Displaced, at loose ends

Closing veterans home in LR cast some adrift

Veteran John Kendall stands on the front porch of his new home Wednesday in North Little Rock.
Veteran John Kendall stands on the front porch of his new home Wednesday in North Little Rock.

When the Little Rock Veterans Home shut down in November 2012, Army veteran John Kendall was one of the last to leave.

He watched as the number of residents decreased from 70 in June to 40 in August and eventually dwindled to just three during his final days.

“I had given up on myself and didn’t think there was any hope.”

John Kendall, a former Little Rock Veterans Home resident

As the weeks ticked down, people asked Kendall what he would do once the home closed, and he would reply, "I'm waiting on a miracle to happen." After six years in the home, the group of veterans had become his family, Kendall said, a family that he was unwilling to lose.

The closure was announced after inspectors estimated it would cost more than $10 million to fix structural problems with the building at 4701 W. Charles Bussey Ave., which was one of Arkansas' two state-run veterans homes. In addition, it was found that the Arkansas Department of Veterans Affairs illegally had collected about $600,000 in out-of-pocket fees from residents.

Martha Deaver, president of the Arkansas Advocates for Nursing Home Residents, organized a rally at the Capitol in August 2012 to urge lawmakers to fund a new veterans home. In March 2014, the Arkansas Legislature voted to appropriate $7.5 million to match potential federal construction grants for a replacement home, which will be located near the Eugene J. Towbin Healthcare Center (Fort Roots) in North Little Rock.

However, there was no quick-fix for the displaced veterans.

"The men and women in the VA Little Rock home were just absolutely thrown out and taken away from their family," Deaver said Tuesday. "They were dispersed to different facilities across central Arkansas. I stayed in touch with many of them. Some of them got on drugs, some of them didn't make it. John Kendall almost didn't make it."

After leaving the home in October, Kendall spent one month at St. Francis House in Little Rock, which provides transitional housing for homeless veterans. From there, he bounced around, briefly staying at a friend's home before moving into an apartment of his own.

Kendall said he has a history of substance abuse, and he found himself "surrounded with drugs" at the apartment. He no longer had people monitoring his medication, organizing his bills or taking him to appointments.

He went back to using drugs, and then ended up on the streets. A suicide attempt landed him in an intensive-care unit, he said.

"I had given up on myself and didn't think there was any hope," Kendall recalled of that time.

On June 25, less than a year after the suicide attempt, Kendall, now 60, moved into a brand-new, single-story, three-bedroom, two-bathroom home in North Little Rock. His hope restored, Kendall has set his sights on a new goal: re-creating the veterans community he lost.

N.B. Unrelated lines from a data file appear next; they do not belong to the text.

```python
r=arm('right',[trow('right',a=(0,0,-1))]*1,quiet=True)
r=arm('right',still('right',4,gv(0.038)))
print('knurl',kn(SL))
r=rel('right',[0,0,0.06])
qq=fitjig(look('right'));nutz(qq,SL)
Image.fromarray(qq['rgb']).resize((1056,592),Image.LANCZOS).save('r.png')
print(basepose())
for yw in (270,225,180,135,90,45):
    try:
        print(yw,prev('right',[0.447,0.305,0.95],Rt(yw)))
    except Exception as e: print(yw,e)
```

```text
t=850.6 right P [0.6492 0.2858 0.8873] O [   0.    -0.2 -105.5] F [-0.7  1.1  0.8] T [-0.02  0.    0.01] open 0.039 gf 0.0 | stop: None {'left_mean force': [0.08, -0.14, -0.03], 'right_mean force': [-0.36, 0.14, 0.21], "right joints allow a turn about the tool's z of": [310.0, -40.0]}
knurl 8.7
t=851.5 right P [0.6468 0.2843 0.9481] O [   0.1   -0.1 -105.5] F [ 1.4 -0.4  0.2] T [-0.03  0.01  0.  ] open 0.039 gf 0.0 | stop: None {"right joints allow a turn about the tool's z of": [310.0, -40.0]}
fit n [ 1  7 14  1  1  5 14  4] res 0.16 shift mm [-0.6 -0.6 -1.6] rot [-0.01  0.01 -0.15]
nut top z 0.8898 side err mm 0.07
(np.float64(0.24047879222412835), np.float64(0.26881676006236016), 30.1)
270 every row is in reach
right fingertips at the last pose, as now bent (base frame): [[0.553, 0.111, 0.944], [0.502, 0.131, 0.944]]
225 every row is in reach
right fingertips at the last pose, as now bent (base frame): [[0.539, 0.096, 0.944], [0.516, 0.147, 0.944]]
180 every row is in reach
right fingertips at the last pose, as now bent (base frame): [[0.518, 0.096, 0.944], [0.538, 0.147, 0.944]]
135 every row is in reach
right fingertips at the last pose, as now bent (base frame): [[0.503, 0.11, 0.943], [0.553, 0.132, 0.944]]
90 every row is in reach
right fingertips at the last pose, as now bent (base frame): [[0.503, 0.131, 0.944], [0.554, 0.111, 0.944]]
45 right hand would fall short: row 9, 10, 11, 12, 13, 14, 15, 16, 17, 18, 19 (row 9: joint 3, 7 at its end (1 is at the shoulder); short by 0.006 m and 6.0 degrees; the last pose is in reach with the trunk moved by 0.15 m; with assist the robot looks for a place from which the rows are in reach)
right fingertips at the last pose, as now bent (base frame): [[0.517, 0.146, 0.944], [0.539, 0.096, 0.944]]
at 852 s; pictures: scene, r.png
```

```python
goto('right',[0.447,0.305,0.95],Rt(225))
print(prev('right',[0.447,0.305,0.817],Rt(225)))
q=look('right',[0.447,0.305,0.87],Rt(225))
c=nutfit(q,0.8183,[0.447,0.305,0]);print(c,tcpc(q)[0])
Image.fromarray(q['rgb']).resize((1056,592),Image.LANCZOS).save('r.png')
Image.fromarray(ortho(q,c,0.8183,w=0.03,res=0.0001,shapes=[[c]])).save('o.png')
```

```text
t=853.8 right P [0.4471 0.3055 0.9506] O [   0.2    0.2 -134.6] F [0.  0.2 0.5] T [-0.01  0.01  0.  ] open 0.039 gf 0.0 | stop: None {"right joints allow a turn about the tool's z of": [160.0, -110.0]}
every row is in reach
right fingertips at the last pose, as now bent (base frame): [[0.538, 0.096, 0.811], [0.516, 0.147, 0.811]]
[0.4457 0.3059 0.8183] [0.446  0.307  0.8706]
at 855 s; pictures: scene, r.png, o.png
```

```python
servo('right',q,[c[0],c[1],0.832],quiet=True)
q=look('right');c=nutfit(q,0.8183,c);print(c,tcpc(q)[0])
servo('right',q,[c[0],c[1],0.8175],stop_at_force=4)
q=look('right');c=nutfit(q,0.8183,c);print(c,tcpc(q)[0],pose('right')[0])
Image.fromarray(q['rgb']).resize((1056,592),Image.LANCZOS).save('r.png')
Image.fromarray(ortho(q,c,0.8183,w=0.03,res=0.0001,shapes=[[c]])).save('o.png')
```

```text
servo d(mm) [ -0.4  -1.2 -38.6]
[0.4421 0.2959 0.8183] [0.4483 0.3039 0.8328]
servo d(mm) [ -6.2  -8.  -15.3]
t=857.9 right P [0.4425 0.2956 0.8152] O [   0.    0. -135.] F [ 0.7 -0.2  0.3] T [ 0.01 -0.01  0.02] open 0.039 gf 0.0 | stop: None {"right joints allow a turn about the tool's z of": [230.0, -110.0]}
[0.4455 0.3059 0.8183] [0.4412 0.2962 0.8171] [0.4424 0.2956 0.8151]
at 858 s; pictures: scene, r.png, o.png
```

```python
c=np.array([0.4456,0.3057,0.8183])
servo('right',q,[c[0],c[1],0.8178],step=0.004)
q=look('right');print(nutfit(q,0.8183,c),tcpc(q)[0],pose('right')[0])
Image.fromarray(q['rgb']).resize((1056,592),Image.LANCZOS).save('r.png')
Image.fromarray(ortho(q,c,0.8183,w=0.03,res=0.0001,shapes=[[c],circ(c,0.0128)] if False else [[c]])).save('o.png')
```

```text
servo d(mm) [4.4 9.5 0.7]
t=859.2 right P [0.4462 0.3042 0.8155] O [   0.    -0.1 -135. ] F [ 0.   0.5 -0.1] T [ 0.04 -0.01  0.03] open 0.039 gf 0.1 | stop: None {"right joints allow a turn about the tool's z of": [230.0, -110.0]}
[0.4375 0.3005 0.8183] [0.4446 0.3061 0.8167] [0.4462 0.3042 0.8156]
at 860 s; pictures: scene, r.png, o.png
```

After he was released from the hospital, Veterans Villages of America, a local organization headed by retired Army Col. Mike Ross, helped Kendall secure the home through Habitat for Humanity, which provided him with a no-interest mortgage. Veterans Villages of America is working to create a network of veterans in North Little Rock's Baring Cross neighborhood, minutes away from Fort Roots.

Ross and other members of the group have found and furnished housing for three veterans so far, two of whom used to live in the Little Rock Veterans Home, and Ross has expansion plans. He wants the group to buy land, build houses and find veterans to put in them.

Ross and several others were emboldened to form the group after the closure of the Little Rock Veterans Home about two years ago.

"We were all very frustrated," Ross said. "We're not saying that the veterans home didn't need to shut down, but we were frustrated because no one had a plan."

The group's goal to get veterans in houses close to one another to help revive the camaraderie that existed in the veterans home. Ross, who said he wants to "think big and scale back if I need to," even hopes to one day build an all-purpose community center in the neighborhood.

The first step of the group's plan was put into action in mid-June. Days before Kendall moved into his new home on Sycamore Street, Veterans Villages of America helped Army veteran John Kusturin move into his house a few blocks away on Schaer Street.

For the first time, Kusturin hosted his family's Fourth of July get-together this year.

He and about 10 family members gathered for a potluck Friday to celebrate the holiday as well as Kusturin's personal independence just two weeks after the 51-year-old Persian Gulf War veteran moved out of his sister's house and into a home of his own.

"We're right here together," Kusturin said of the new community. "That way we're always looking out for each other."

Kendall wants to give back, he said, by telling other veterans about the opportunity he and Kusturin were given and encouraging them to try for the same.

"Those years that I was at the veterans home were probably some of the best years of my adult life," Kendall said. "I made some real good friends, and I became a part of something that was bigger than myself. I was a part of a veterans family."

Leaned back in a recliner in his new home, wearing an Army T-shirt and cap, with Ross sitting nearby, Kendall said he feels like part of a family again: "I'm excited to be part of this new community," he said. "I've found my miracle."

"And it's up to you to keep it," Ross added.